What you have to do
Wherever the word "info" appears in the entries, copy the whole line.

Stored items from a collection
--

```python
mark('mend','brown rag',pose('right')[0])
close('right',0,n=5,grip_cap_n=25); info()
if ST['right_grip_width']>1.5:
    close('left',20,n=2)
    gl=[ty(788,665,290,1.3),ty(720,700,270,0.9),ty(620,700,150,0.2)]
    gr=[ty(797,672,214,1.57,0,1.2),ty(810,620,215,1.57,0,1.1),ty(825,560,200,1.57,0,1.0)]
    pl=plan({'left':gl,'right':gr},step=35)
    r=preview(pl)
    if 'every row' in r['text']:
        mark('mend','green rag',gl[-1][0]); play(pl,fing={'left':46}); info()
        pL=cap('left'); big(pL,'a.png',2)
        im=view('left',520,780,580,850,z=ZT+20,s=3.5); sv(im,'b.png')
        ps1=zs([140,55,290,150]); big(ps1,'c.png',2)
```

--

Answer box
close('right',0,n=5,grip_cap_n=25); info()
        mark('mend','green rag',gl[-1][0]); play(pl,fing={'left':46}); info()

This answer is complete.